Aspect(s) of the present invention relates to a thermoplastic polyurethane coated yarn mixed with hydrophobic nano-silica, more specifically by applying a thermoplastic polyurethane resin containing nano-silica, which contains hydrophobic functional groups, on a surface of a core yarn, the core yarn biased to one side, ie., eccentricity, does not occur or uncoating, and excellent physical properties such as formability, wear resistance, and tensile strength. In addition, aspect(s) of the present invention relates to a thermoplastic polyurethane coated yarn mixed with hydrophobic nano-silica, which can realize antifouling, scratch resistance, and soft touch.
Recently, in order to produce sporting goods, household goods, industrial products such as shoes, clothing, bags, blinds, flooring, etc., mainly yarns such as polyester, nylon, PBT, acrylic, etc. are used.

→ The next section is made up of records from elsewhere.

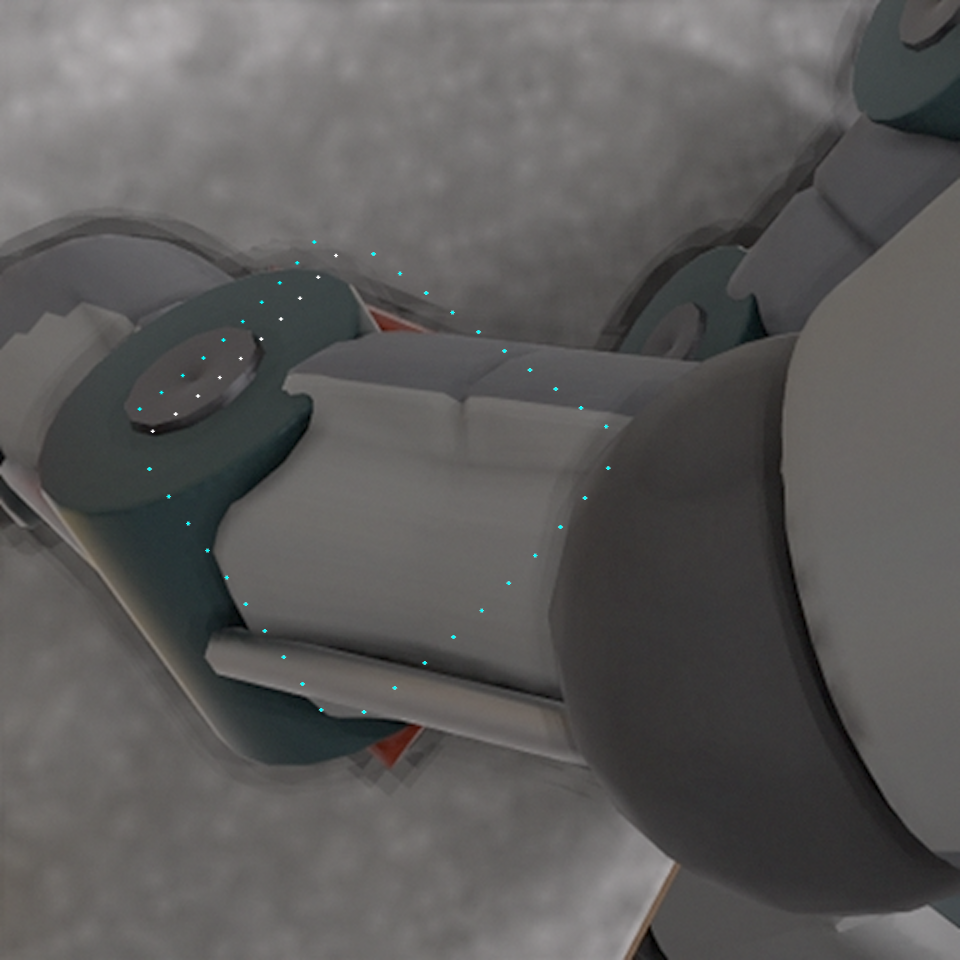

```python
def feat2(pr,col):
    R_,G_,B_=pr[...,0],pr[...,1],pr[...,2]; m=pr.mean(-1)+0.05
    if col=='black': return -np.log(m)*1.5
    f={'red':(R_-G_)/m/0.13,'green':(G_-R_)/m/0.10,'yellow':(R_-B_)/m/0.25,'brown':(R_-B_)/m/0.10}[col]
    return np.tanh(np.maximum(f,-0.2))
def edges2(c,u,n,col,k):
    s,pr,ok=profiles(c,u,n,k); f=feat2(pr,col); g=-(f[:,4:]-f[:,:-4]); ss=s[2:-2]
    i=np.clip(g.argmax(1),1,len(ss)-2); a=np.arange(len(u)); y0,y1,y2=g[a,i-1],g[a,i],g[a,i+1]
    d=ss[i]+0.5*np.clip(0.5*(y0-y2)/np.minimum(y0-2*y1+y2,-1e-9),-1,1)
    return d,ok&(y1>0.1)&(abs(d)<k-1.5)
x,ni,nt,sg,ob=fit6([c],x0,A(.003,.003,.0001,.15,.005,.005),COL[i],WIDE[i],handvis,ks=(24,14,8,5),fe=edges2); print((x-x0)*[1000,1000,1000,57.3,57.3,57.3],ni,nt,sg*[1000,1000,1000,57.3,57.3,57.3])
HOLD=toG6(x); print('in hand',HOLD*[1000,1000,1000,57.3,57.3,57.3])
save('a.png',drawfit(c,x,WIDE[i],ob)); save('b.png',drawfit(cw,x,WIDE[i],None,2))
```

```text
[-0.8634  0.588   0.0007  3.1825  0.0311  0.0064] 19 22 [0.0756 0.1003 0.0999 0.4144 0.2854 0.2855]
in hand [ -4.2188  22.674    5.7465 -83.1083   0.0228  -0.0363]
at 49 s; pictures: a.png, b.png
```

However, since the yarns are somewhat vulnerable to mechanical or chemical strength and heat, a coated yarn having a coating layer formed on the surface of the yarn may be used.
Such coated yarn is processed by coating a thermoplastic resin such as polyvinyl chloride (PVC), polypropylene (PP), and polyurethane (PU) on the surface of the yarn in a die using a conventional extruder.

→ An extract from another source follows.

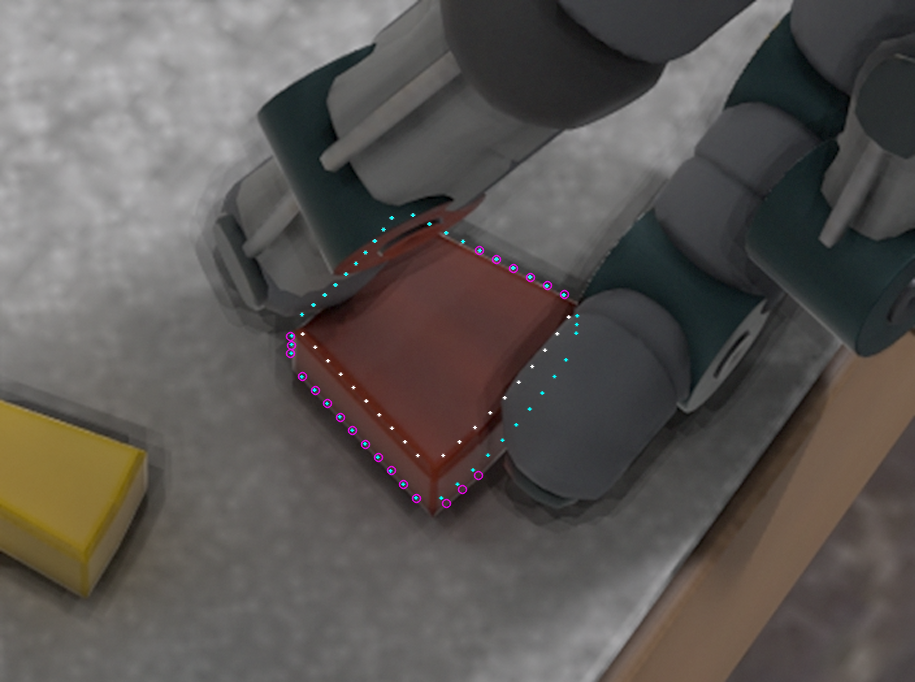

Although many coated yarn with increased durability, wear resistance and adhesion are used, there were problems such as difficulty in adjusting the amount of application when ordinary thermoplastic is used, especially when a small amount of application is not possible to manufacture coating material with a thickness of less than 350 denier, a thin denier.
Due to the above difficulties in the manufacturing process, the coating material lacks durability and wear resistance, so creating a blind or a flooring material as well as shoes, garments, and bag materials will cause short usage.
In order to improve the situation, the inventor of the present invention has presented the technology to add hydrophobic nano-silica to thermoplastic polyurethane resin, so that the thermoplastic polyurethane injection reach the completion stage, see Korean Patent Registration No. 10-1971849, entitled “thermoplastic polyurethane Thermoplastic Polyurethane Yarn,” and dated on Apr. 17, 2019.
However, the thermoplastic polyurethane coated yarns in the patent were frequently eccentric and uncoated, and the color dispersion was not enough resulting in the shading phenomenon. Even though the coats were equally manufactured, the presence of color difference on the fabric was not only the biggest problem but also the insufficiency in anti-corrosion, anti-scratch, and molding, thus it needed improvement.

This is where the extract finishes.